A Study to Investigate the Safety and Efficacy of ABT-122 Given With Methotrexate in Subjects With Active Rheumatoid Arthritis Who Have an Inadequate Response to Methotrexate
Rheumatoid Arthritis
About this trial
This is an interventional treatment trial for Rheumatoid Arthritis focused on measuring efficacy, Methotrexate, safety
Eligibility Criteria
Inclusion Criteria:
- Adult male or female, 18 years of age or older.
- Diagnosis of RA based on the 2010 American College of Rheumatology (ACR)/European League against Rheumatism (EULAR) criteria (as defined in the definition of terms).
- Rheumatoid Arthritis (RA) diagnosis at least 3 months from the date of first Screening.
Have active RA defined by minimum disease activity criteria:
- ≥ 6 Swollen joints (based on 66 joint counts) at screening and baseline visits.
- ≥ 6 Tender joints (based on 68 joint counts) at screening and baseline visits.
- hsCRP> ULN OR positive for both Rheumatoid Factor (RF) and Anti-Cyclic Citrullinated Peptide (Anti-CCP) Antibody levels at screening.

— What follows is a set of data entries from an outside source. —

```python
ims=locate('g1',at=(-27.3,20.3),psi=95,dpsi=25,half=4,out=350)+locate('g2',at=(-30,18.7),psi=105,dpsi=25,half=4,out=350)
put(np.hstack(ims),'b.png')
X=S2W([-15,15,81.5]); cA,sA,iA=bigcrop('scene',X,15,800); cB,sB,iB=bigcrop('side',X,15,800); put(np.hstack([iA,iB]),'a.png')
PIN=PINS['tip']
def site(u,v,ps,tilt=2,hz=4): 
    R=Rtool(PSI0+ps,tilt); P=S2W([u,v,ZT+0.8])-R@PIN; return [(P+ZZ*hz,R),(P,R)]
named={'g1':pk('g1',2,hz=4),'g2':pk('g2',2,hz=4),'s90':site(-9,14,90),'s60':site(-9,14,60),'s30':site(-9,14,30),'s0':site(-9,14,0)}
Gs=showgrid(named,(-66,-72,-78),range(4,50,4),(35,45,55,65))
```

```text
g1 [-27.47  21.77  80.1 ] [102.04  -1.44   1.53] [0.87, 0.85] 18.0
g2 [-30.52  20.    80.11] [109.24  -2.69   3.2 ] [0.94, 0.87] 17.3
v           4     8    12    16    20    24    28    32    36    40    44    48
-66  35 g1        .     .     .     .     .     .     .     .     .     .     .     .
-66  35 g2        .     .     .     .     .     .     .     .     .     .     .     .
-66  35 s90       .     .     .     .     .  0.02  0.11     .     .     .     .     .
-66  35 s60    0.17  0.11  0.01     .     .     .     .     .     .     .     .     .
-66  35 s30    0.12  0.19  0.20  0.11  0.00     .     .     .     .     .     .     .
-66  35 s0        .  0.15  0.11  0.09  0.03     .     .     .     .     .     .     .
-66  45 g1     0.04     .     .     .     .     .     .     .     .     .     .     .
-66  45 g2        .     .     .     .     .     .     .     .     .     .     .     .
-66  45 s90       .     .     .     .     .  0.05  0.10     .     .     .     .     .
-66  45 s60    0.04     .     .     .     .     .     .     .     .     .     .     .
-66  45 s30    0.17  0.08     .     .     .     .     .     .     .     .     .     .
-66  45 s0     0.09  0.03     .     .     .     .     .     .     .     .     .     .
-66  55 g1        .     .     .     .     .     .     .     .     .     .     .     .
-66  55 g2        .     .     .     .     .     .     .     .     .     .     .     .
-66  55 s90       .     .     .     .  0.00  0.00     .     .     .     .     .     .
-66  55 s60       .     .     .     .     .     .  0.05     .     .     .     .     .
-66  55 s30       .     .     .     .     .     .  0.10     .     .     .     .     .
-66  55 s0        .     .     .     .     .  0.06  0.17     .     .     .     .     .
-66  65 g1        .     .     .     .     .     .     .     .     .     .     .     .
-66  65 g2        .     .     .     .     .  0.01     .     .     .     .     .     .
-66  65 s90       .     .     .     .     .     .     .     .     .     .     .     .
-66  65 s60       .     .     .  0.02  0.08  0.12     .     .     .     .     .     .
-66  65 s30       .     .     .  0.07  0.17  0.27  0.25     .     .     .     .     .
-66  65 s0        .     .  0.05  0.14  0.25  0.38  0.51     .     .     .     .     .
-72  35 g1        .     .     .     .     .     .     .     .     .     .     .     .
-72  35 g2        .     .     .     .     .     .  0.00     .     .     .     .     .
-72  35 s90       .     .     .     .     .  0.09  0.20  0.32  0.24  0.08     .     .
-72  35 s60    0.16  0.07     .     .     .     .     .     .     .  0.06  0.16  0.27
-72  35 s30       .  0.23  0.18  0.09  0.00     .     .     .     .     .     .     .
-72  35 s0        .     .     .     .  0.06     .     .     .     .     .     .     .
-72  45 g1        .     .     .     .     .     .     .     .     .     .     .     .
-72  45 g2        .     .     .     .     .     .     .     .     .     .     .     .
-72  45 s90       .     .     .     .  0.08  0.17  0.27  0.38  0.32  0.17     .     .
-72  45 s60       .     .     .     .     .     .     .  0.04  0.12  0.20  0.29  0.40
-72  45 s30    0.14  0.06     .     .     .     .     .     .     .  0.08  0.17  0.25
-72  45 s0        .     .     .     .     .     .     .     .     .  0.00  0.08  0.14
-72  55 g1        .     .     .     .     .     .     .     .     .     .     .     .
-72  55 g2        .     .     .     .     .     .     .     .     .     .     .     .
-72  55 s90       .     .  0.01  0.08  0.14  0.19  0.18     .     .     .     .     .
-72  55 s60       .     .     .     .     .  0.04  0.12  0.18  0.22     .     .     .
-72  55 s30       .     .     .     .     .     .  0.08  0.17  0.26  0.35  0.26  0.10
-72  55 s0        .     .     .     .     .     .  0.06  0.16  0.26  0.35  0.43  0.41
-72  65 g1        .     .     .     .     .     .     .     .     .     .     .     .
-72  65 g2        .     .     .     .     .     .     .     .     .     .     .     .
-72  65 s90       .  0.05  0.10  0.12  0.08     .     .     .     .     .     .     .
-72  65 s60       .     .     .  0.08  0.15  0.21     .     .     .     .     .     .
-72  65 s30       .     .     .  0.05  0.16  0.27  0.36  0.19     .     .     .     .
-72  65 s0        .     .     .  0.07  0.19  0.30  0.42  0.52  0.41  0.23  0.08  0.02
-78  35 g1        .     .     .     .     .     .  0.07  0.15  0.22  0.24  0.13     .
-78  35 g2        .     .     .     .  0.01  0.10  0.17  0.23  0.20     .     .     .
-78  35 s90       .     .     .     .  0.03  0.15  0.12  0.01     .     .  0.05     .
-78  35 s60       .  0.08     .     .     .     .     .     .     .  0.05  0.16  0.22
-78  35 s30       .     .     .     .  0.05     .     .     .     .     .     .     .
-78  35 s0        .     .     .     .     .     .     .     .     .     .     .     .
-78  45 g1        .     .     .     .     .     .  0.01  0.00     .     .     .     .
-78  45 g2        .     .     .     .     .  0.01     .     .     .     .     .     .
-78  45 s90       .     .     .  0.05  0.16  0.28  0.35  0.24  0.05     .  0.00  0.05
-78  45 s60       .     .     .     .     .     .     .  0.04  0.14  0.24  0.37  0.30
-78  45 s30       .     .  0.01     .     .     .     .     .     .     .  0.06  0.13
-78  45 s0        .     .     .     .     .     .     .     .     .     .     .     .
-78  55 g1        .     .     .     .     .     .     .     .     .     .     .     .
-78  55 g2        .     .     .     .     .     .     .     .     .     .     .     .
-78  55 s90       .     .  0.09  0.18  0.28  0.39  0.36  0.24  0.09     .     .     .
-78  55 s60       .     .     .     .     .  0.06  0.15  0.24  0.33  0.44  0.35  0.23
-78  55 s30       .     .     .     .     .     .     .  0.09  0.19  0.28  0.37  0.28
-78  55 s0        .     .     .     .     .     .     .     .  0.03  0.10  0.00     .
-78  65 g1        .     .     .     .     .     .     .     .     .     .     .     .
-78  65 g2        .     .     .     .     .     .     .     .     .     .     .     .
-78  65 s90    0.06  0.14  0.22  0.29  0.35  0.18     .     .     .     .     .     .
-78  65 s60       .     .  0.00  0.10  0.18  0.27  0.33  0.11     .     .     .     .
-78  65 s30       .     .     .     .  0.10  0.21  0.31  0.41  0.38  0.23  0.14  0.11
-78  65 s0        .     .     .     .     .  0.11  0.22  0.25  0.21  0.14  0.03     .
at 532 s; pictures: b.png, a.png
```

- Inadequate response to Methotrexate (MTX) treatment defined as oral or parenteral treatment ≥ 3 months with an unchanged mode of application and stable prescribed MTX dose for at least 4 weeks prior to baseline of ≥ 10mg/week and < the upper limit of the applicable approved local label. Subject can also be on stable doses of sulfasalazine and/or hydroxychloroquine, so long as they are also on methotrexate.
Exclusion Criteria:
- Subject has previous exposure to Humira, other Tumor necrosis factor (TNF) inhibitors or other biological DMARDs.
Current treatment with traditional oral Disease modifying antirheumatic drugs (DMARDs) (except for concomitant treatment with sulfasalazine and/or hydroxychloroquine in addition to MTX). Oral DMARDs must be washed out 5 times the mean terminal elimination half-life of a drug apart from MTX prior to Day 1.
• Subject could have been exposed to prior Janus kinase (JAK) inhibitors so long as they have been off therapy for 5 half-lives.
- Stable prescribed dose of oral prednisone or prednisone equivalent > 10 mg/day within the 30 days of first dose of study drug.
- Intra-articular or parenteral administration of corticosteroids in the preceding 4 weeks of first dose of study drug. Inhaled corticosteroids for stable medical conditions are allowed.
Laboratory values of the following at the Screening Visit:
- Confirmed hemoglobin < 9 g/dL for males and < 8.5 g/dL for females,
- Absolute neutrophil count (ANC) < 1500 mm^3,
- Aspartate aminotransferase (AST) or alanine aminotransferase (ALT) > 1.5 × the upper limit of normal (ULN) or bilirubin ≥ 3 mg/dL,
- Serum creatinine > 1.5 × the ULN,
- Platelets < 100,000 cells/[mm3] (10^9/L),
- Clinically significant abnormal screening laboratory results as evaluated by the Investigator.
Sites / Locations
Arms of the Study
Arm 1
Arm 2
Arm 3
Arm 4
Active Comparator
Experimental
Experimental
Experimental
Adalimumab 40 mg EOW
ABT-122 60 mg EOW
ABT-122 120 mg EOW
ABT-122 120 mg EW
Adalimumab 40 mg every other week (EOW) for 11 weeks.
ABT-122 60 mg every other week (EOW) for 11 weeks.
ABT-122 120 mg every other week (EOW) for 11 weeks.
ABT-122 120 mg every week (EW) for 11 weeks.